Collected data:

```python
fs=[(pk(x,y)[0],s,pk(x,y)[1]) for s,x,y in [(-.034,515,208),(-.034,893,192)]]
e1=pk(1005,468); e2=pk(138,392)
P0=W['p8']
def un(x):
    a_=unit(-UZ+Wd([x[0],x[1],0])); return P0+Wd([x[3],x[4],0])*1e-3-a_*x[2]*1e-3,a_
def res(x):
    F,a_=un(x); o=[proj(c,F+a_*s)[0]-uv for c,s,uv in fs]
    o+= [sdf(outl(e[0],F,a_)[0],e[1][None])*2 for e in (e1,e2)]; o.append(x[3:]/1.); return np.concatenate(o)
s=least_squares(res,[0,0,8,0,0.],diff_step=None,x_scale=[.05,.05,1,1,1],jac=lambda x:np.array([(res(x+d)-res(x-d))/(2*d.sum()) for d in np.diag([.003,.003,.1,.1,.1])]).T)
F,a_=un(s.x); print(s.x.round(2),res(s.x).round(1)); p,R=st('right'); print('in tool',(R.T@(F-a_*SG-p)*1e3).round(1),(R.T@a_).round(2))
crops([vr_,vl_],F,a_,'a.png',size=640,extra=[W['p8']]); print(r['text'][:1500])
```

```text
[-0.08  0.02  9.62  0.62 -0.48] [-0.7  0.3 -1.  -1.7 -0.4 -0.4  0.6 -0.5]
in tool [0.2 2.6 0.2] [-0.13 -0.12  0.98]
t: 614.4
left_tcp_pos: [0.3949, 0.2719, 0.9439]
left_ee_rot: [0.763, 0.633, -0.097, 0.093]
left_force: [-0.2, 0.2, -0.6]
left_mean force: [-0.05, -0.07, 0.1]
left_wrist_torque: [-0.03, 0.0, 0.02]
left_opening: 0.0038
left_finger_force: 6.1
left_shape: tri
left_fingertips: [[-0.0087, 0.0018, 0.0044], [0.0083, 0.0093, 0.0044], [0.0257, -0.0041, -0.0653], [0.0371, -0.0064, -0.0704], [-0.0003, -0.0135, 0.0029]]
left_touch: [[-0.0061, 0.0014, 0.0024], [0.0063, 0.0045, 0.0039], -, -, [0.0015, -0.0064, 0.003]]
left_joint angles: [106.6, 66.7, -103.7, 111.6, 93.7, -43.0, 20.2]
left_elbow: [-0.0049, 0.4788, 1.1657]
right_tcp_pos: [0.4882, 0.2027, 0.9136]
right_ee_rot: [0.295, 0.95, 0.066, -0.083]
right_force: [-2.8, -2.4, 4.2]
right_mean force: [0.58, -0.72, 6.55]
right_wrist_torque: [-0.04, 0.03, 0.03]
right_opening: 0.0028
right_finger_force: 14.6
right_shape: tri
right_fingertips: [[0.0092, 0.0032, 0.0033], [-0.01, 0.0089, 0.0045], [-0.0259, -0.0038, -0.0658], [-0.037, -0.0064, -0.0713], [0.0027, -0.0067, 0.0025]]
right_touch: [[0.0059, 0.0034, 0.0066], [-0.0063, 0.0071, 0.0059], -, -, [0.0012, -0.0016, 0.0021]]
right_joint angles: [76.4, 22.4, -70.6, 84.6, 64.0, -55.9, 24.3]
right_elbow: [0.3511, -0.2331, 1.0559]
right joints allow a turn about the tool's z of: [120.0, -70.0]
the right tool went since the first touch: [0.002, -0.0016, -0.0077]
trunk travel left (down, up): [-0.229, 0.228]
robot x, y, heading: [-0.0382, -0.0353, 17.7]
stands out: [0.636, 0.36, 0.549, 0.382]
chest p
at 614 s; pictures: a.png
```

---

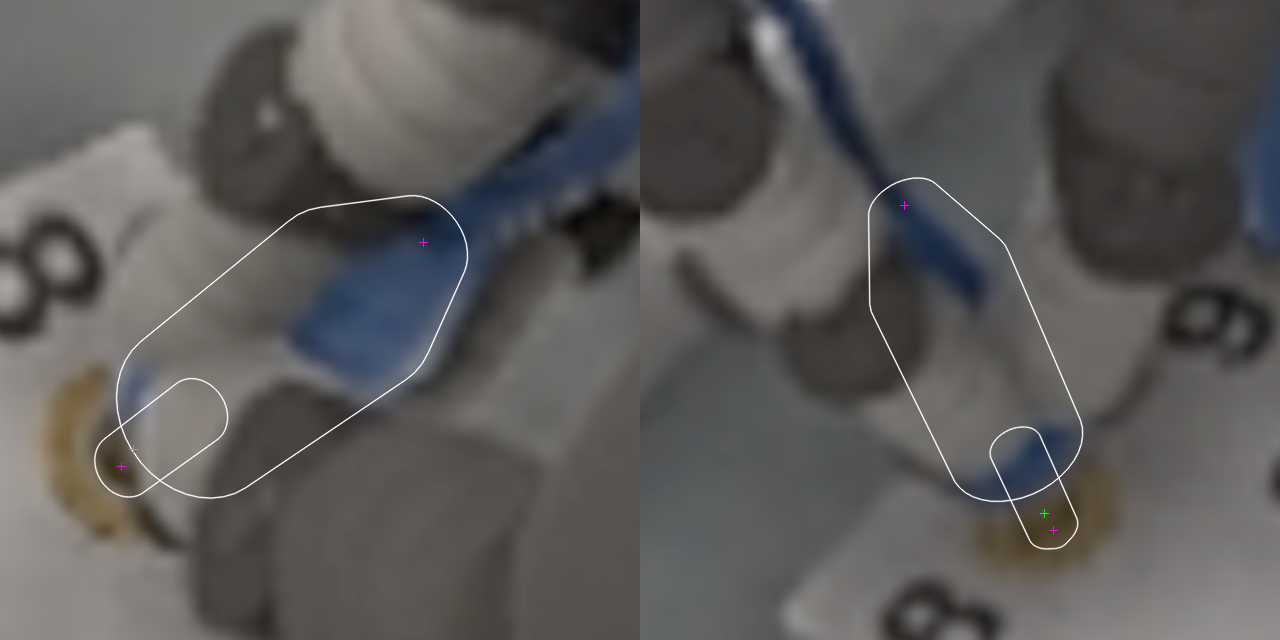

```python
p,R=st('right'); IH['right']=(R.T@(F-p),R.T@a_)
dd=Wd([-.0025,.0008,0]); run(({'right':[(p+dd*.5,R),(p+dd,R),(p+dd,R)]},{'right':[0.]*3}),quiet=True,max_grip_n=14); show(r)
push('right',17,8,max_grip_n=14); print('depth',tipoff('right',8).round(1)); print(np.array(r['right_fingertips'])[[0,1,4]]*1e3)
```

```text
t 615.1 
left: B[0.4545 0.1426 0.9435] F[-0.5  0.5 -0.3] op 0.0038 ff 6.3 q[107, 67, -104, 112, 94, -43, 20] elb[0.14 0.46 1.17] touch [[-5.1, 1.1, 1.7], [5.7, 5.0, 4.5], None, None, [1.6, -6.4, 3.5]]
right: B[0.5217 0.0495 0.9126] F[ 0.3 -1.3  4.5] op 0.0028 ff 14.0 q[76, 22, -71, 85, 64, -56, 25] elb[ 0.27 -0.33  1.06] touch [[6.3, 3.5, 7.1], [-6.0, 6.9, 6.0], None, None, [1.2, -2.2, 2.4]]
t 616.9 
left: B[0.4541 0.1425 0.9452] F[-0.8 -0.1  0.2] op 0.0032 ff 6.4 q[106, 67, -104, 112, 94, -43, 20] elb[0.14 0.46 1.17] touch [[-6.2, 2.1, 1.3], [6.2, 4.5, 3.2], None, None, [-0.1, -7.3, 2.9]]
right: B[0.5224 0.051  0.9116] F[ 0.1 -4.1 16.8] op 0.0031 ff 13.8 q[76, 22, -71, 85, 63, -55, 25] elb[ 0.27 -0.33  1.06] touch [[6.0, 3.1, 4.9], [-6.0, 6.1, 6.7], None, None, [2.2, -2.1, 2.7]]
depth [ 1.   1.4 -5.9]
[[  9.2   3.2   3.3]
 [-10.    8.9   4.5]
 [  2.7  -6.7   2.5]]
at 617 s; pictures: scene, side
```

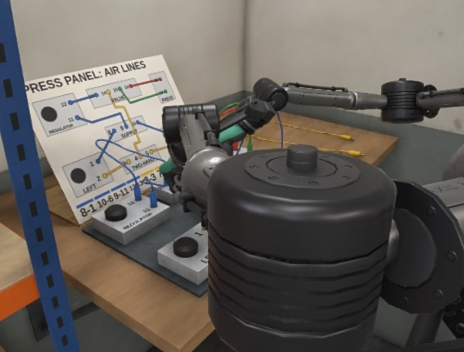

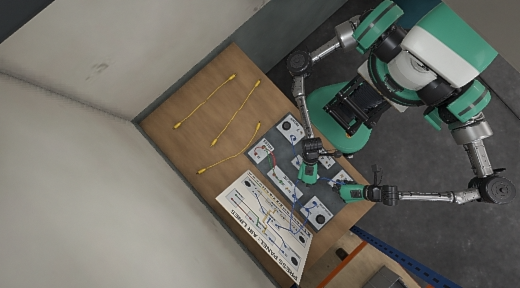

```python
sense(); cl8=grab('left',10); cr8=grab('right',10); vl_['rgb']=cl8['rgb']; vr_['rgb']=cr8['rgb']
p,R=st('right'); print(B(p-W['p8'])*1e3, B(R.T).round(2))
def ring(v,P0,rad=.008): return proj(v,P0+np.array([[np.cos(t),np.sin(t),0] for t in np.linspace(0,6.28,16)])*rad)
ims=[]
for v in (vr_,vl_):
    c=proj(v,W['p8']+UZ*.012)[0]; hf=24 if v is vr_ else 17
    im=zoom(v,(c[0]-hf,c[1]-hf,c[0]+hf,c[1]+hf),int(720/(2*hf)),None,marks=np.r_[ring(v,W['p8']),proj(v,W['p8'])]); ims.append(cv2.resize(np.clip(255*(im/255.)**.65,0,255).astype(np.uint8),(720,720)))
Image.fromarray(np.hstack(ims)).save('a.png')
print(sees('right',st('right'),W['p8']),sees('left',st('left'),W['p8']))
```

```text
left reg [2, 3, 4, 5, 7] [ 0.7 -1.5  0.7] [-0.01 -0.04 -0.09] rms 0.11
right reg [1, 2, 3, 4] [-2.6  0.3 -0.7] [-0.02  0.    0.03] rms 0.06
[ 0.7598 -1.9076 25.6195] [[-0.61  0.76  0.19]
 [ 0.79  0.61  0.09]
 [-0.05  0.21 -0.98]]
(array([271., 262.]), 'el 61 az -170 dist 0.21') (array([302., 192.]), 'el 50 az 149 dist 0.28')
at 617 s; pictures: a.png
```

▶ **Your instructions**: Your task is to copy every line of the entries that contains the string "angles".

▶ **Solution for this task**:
left_joint angles: [106.6, 66.7, -103.7, 111.6, 93.7, -43.0, 20.2]
right_joint angles: [76.4, 22.4, -70.6, 84.6, 64.0, -55.9, 24.3]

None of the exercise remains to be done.